When an Industrial dispute is pending before an authority under the ID Act 1947 the general understanding that such dispute should be conciliated or adjudicated upon by the authority in a congenial atmosphere and not to create any bitterness, unpleasantness and unrest. To achieve this objective only a ban has been imposed on the Employer by the ID Act 1947. Broadly speaking Sec,33(1) of the ID bars alteration in the conditions of service “prejudicial” to the workmen concerned in the Dispute. Moreover if the conciliation officer charged with the duty of bringing about a settlement in the Dispute is not able to do that then only a Tribunal can give its Award deciding about the dispute referred to it. In the present case the conciliation has not yet been concluded. The government as a model employer should have referred the case for adjudication to an appropriate Industrial Tribunal and await for its decision on the three disputes raised by the Federations in their strike notice. That should have been a fair approach on the part of the government.
In any case legally we have our doubts that when the conciliation is proceedings has not come to its natural conclusion, how government can go ahead with its decision to implement Corporatisation of Ordnance Factories. Government may argue its decision is a policy matter of the democratically elected government and the workers have got no authority to challenge it. How far this argument will legally sustain is an issue to be debated. The employees argues that they are appointed as Central Govt. Employees and Defence Civilian Employees and no where in their appointment contract it is written that at any point of time Government will change their status as a Corporation employee.
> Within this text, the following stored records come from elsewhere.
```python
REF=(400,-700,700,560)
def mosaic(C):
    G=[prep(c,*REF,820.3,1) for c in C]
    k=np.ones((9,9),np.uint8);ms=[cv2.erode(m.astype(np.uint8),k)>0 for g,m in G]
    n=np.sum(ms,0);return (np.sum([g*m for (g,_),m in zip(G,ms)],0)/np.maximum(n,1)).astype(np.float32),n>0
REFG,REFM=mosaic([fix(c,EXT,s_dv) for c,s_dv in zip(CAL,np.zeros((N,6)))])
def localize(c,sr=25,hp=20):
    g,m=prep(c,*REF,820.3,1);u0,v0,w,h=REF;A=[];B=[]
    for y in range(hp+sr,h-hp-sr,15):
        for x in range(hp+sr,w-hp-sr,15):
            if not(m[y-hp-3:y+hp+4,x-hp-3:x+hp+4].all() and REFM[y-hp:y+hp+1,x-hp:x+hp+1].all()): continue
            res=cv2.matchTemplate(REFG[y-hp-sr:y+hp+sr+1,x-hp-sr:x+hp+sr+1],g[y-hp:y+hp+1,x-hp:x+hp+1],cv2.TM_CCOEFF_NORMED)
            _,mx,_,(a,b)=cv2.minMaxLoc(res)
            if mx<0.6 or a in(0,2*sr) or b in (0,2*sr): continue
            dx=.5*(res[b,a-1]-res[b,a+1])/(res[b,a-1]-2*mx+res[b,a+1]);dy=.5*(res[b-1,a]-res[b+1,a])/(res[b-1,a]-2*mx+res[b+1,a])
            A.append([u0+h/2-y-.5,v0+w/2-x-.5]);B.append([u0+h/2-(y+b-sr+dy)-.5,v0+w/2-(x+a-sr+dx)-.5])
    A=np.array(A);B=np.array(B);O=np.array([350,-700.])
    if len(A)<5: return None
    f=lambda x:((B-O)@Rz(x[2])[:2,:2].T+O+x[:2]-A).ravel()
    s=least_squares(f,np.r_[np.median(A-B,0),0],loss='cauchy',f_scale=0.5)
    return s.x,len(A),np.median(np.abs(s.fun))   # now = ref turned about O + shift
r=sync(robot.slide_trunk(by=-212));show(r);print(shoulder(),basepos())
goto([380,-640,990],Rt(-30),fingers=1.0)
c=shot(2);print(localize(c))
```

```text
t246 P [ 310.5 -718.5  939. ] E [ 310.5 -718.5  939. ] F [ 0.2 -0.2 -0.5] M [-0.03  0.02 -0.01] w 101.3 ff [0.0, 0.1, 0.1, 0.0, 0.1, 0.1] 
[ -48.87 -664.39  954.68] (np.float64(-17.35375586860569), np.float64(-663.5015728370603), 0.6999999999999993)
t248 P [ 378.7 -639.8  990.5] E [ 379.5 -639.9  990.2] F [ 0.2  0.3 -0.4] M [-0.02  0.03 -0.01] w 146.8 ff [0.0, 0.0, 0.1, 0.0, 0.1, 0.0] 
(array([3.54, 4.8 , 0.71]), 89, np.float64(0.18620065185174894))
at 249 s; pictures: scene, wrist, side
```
They argue it is a clear violation of various constitutional provisions, such as Articl-14, 16, 21, 309, 310 & 311. There is weightage in their argument. Government has got every right to take a policy decision, but that cannot be violating the constitutional guarantee provided to the employees. Their dispute is that if the status of OFB is converted in to a corporation their status as Govt. Employee will go away, which the government cannot do, since it will be a clear violation of the Contract of Appointment. Government may quote the eg. Of BSNL & SPMCIL, which were previous Government Departments and subsequently converted to Corporation/Public sectors. Government should not forget in both the cases there was an agreement signed between the employees represented by their Trade Unions and the Government as an Employer. In the case of Ordnance Factories there is no such agreement so far. Therefore the employees will have a strong case if the Government issues a notification pending the conciliation.
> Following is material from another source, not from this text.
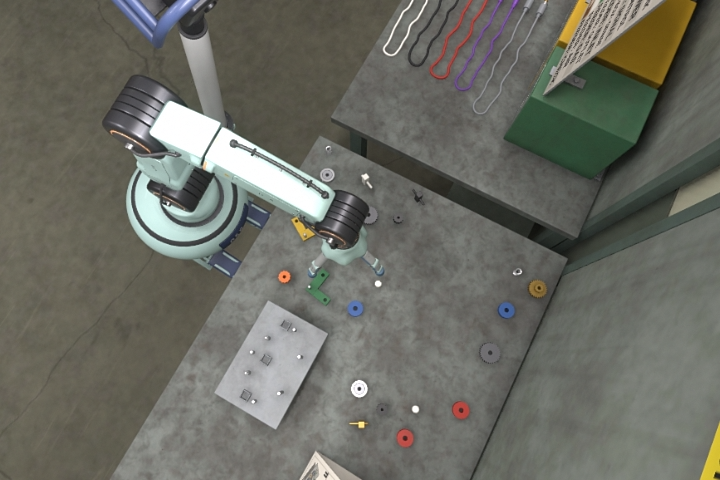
In the case of the employees of Ordnance Factories, the Employer is also Government of India and the “appropriate Government” for referring the dispute to the Industrial Tribunal is also the same Government Of India. How can Government of India can play the role of both the petitioner and Judge. Therefore if the government wants to be fair towards its own employees, the better option is to keep its Corporatisation decision in abeyance and refer the matter for adjudication. A 220 years old organization can wait for some time and a judicial decision will be fair on both the parties, so that there is no Labour unrest and bitterness in a vital and strategical defence industry.